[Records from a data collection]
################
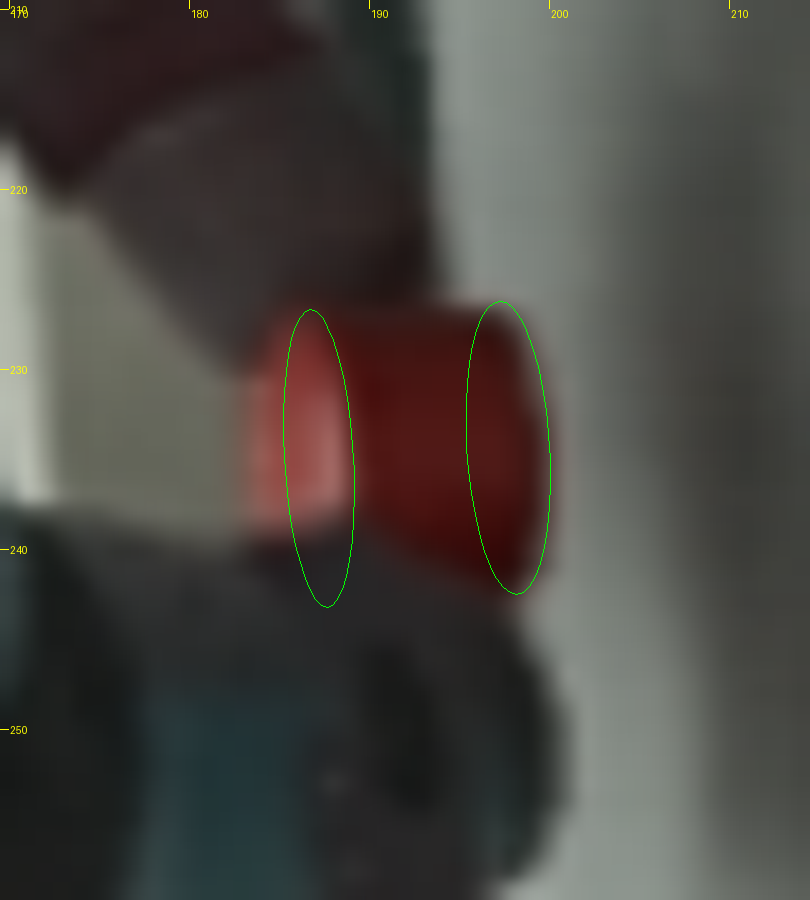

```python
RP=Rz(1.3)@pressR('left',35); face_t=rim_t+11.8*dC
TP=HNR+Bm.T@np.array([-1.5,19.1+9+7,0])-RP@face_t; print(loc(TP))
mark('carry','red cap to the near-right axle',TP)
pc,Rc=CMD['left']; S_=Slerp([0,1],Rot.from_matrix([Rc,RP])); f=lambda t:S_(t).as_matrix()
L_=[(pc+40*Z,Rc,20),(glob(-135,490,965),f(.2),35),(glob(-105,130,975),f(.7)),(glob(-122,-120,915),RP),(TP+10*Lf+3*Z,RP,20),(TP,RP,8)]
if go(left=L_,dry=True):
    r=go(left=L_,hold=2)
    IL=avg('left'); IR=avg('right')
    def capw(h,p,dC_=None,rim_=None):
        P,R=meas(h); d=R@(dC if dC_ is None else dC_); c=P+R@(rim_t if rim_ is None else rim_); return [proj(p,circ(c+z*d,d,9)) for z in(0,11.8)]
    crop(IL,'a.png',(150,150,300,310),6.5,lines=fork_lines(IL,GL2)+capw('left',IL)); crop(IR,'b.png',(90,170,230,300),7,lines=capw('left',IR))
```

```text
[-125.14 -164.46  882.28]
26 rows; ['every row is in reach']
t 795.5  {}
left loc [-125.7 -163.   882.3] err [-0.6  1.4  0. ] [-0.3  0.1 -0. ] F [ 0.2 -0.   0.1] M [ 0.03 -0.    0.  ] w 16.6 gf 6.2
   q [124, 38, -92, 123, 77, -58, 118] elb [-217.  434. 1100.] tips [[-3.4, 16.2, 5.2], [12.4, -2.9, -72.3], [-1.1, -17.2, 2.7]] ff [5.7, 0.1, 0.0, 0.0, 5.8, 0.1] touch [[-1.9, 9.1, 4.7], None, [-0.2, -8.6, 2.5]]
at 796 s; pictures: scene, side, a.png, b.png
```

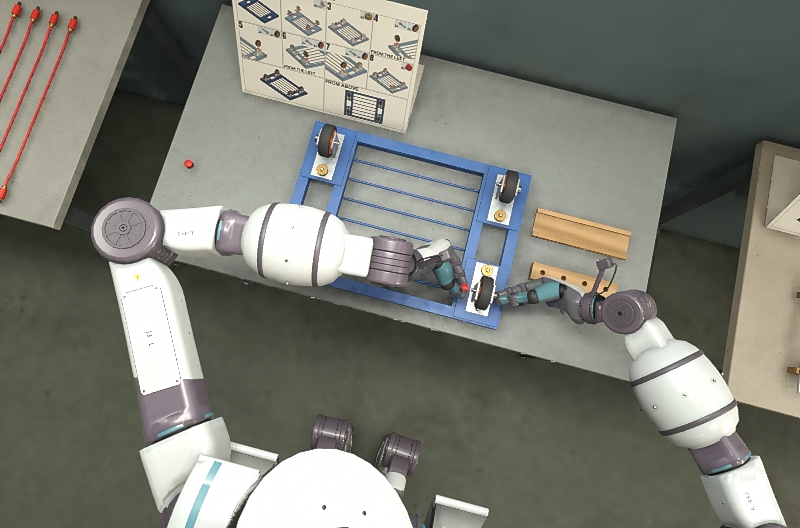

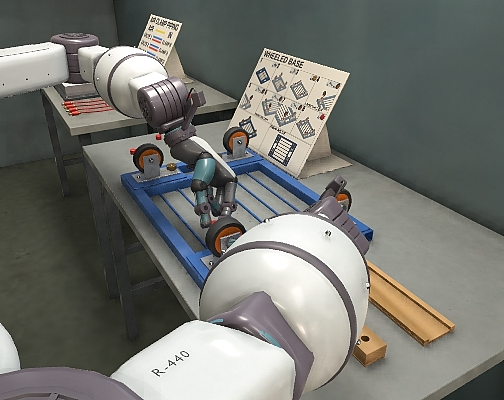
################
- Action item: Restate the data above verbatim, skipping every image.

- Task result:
```python
RP=Rz(1.3)@pressR('left',35); face_t=rim_t+11.8*dC
TP=HNR+Bm.T@np.array([-1.5,19.1+9+7,0])-RP@face_t; print(loc(TP))
mark('carry','red cap to the near-right axle',TP)
pc,Rc=CMD['left']; S_=Slerp([0,1],Rot.from_matrix([Rc,RP])); f=lambda t:S_(t).as_matrix()
L_=[(pc+40*Z,Rc,20),(glob(-135,490,965),f(.2),35),(glob(-105,130,975),f(.7)),(glob(-122,-120,915),RP),(TP+10*Lf+3*Z,RP,20),(TP,RP,8)]
if go(left=L_,dry=True):
    r=go(left=L_,hold=2)
    IL=avg('left'); IR=avg('right')
    def capw(h,p,dC_=None,rim_=None):
        P,R=meas(h); d=R@(dC if dC_ is None else dC_); c=P+R@(rim_t if rim_ is None else rim_); return [proj(p,circ(c+z*d,d,9)) for z in(0,11.8)]
    crop(IL,'a.png',(150,150,300,310),6.5,lines=fork_lines(IL,GL2)+capw('left',IL)); crop(IR,'b.png',(90,170,230,300),7,lines=capw('left',IR))
```

```text
[-125.14 -164.46  882.28]
26 rows; ['every row is in reach']
t 795.5  {}
left loc [-125.7 -163.   882.3] err [-0.6  1.4  0. ] [-0.3  0.1 -0. ] F [ 0.2 -0.   0.1] M [ 0.03 -0.    0.  ] w 16.6 gf 6.2
   q [124, 38, -92, 123, 77, -58, 118] elb [-217.  434. 1100.] tips [[-3.4, 16.2, 5.2], [12.4, -2.9, -72.3], [-1.1, -17.2, 2.7]] ff [5.7, 0.1, 0.0, 0.0, 5.8, 0.1] touch [[-1.9, 9.1, 4.7], None, [-0.2, -8.6, 2.5]]
at 796 s; pictures: scene, side, a.png, b.png
```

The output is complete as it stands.